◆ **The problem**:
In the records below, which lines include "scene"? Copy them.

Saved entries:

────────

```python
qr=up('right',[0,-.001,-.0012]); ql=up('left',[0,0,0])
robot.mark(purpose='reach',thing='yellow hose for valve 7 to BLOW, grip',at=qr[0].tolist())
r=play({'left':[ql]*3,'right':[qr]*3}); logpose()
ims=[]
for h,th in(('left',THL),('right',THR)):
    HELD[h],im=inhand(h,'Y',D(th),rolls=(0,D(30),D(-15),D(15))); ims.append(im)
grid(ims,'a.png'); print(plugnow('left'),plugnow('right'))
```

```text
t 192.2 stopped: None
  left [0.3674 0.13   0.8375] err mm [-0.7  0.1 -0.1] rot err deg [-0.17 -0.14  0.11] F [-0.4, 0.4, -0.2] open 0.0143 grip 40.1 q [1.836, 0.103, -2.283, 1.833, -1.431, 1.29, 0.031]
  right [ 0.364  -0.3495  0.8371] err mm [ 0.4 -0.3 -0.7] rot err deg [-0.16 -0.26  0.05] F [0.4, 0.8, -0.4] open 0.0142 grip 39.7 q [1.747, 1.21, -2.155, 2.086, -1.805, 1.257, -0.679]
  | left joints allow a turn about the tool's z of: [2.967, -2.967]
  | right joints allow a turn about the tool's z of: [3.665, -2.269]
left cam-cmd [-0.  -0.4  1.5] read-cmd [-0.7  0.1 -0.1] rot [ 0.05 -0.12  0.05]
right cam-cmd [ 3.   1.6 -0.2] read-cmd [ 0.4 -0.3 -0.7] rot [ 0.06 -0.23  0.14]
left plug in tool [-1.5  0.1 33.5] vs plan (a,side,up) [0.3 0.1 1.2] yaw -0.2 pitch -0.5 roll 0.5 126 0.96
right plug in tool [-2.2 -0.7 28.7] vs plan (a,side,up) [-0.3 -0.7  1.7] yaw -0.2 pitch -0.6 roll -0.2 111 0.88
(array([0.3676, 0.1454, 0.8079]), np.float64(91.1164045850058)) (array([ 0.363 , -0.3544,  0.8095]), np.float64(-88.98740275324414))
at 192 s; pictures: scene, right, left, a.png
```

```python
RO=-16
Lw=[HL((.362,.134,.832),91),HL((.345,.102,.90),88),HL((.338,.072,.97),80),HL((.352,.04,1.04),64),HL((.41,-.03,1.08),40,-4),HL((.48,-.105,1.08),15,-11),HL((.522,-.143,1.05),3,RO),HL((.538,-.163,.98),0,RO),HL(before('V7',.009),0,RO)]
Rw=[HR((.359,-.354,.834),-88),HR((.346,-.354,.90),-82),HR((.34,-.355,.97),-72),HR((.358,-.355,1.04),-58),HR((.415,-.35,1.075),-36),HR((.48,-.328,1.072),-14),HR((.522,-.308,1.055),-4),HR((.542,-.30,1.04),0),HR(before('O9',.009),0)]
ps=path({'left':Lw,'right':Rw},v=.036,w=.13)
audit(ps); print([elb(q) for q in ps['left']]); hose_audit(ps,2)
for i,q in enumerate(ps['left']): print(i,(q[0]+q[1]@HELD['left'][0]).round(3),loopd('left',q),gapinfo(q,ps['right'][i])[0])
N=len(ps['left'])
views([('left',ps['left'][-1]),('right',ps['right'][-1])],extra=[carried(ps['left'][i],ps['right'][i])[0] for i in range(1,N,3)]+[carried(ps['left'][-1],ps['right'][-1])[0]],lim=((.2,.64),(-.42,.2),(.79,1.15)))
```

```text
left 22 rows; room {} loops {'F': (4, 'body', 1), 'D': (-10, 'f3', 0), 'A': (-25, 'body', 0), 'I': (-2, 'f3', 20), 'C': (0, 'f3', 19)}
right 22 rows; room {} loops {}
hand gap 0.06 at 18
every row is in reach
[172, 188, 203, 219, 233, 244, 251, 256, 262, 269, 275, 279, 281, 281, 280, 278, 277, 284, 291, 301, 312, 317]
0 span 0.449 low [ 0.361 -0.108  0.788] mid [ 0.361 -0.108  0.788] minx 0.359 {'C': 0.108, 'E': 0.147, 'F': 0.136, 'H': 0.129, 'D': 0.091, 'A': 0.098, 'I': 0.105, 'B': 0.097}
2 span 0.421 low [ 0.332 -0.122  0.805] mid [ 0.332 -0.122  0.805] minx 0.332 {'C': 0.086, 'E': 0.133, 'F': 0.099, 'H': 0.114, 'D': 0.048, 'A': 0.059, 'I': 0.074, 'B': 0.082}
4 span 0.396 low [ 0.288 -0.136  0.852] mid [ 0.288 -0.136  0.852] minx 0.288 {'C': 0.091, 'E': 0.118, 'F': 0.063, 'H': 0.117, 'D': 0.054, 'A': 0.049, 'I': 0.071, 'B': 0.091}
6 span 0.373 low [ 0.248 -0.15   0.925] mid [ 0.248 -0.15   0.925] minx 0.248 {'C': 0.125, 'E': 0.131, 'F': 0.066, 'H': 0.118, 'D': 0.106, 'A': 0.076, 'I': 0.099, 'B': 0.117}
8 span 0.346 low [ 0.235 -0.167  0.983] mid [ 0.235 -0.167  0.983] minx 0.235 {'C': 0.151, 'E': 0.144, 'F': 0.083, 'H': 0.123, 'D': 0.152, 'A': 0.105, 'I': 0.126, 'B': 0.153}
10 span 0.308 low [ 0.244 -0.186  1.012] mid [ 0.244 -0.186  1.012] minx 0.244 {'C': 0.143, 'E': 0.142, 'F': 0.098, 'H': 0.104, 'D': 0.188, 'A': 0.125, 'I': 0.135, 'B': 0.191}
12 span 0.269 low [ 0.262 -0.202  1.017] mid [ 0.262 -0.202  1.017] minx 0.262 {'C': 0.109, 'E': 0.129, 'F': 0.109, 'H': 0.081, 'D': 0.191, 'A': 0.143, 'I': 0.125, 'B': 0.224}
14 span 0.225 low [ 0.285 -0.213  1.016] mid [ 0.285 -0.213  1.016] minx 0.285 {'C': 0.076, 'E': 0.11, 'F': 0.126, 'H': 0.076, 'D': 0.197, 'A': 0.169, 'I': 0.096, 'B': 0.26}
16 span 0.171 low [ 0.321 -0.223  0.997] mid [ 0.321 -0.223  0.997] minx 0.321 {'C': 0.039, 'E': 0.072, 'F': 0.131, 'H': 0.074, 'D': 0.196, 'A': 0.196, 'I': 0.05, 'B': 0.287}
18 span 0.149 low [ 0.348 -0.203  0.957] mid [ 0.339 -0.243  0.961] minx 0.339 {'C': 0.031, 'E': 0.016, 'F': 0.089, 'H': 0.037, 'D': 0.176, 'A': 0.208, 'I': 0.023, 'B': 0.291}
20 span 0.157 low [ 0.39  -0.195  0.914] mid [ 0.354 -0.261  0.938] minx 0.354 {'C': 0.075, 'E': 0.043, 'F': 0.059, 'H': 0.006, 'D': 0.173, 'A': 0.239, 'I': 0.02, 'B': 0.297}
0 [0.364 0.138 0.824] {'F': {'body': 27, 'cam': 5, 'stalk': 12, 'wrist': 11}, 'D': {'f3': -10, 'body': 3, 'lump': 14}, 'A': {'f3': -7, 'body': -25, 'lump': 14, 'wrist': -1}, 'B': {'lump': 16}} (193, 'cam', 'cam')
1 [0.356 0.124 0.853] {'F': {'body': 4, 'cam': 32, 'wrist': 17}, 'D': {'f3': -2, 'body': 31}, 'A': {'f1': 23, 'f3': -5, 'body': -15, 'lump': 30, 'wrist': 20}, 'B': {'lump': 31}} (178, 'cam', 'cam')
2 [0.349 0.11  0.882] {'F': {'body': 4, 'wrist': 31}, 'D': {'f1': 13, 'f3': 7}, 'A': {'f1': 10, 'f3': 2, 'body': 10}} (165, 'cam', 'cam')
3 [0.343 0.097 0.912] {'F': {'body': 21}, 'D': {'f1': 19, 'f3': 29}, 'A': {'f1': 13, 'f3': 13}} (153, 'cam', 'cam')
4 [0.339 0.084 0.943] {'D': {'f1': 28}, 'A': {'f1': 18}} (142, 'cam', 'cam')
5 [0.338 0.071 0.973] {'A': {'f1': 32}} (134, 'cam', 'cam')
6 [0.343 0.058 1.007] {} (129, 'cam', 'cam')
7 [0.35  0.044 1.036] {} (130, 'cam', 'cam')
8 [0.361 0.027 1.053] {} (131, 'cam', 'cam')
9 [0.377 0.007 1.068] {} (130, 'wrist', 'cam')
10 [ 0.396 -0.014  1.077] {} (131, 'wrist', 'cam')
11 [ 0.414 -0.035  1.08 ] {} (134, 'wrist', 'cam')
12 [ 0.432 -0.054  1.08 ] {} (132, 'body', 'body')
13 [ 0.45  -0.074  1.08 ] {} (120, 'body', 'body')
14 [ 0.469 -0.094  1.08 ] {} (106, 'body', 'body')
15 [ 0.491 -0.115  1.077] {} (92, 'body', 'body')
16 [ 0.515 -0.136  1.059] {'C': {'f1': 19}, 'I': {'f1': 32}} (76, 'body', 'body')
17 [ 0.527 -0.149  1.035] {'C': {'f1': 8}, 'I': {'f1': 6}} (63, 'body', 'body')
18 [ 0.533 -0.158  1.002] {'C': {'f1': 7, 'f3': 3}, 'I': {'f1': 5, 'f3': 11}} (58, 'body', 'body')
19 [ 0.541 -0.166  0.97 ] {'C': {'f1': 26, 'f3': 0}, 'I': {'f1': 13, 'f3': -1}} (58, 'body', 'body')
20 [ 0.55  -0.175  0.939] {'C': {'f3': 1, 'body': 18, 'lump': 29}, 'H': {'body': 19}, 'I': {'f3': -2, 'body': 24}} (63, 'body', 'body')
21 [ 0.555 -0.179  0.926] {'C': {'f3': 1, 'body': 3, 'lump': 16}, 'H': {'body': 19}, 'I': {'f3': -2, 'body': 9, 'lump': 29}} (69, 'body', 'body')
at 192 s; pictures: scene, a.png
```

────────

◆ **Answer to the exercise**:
at 192 s; pictures: scene, right, left, a.png
at 192 s; pictures: scene, a.png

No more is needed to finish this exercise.